Загудели и все остальные шоферы. Кому понравится такое дело? На погрузке и разгрузке глядели в оба. Каждый ящик, каждый мешок пересчитывали, глаз не спускали. Кладовщики и грузчики обиделись.
— Чего это вы? Не доверяете? Ну, грузите сами.
А у меня состоялся разговор с Дедом. Дед — это шофер. Сергей Романыч. Дедом прозвали за фотокарточку на ветровом стекле. Мальчишка лет пяти с лукавой рожицей — и тоже Сережка.
— Садись-ка ко мне в кабину, — пригласил меня Дед.
К Деду я прислушивался. Мужик твердый, правильный. Еще во время войны шоферил, в блокадный Ленинград по «дороге жизни» ездил. Я его про себя комиссаром колонны звал.

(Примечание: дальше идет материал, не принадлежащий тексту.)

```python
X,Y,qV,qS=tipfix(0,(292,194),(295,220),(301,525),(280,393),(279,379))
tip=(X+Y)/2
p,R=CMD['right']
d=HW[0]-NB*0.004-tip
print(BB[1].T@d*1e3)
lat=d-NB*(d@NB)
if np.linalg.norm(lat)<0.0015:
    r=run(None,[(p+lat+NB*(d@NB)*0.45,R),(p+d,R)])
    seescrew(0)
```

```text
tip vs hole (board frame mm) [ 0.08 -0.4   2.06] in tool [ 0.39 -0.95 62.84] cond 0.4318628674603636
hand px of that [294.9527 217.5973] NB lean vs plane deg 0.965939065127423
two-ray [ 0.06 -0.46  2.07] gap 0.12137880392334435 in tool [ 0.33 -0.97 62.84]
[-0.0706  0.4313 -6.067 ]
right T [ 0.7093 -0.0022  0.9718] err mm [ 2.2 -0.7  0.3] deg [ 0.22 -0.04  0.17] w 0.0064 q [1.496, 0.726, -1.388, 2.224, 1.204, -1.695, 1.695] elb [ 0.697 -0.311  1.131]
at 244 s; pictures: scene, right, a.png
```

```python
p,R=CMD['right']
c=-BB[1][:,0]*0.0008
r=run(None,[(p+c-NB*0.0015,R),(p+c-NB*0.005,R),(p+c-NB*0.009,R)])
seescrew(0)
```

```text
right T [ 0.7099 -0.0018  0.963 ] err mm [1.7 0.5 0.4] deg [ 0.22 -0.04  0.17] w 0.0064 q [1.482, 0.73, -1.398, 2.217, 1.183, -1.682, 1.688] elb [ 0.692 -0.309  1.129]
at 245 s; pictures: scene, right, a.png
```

— Такое дело, — заговорил Дед, когда мы поехали. — Поднимаюсь на перевал, поравнялся с прижимом, глядь — за кустом стланика мелькнуло что-то. Тормознул я — что там такое? А там какой-то парень, как рванет в сторону — кусты ходуном пошли. И подумалось мне: а не собирался ли он с прижима ко мне в кузов спрыгнуть? Схватит, что под руку попадет, сбросит за борт — и поминай как звали. Может, Гарька-то прав?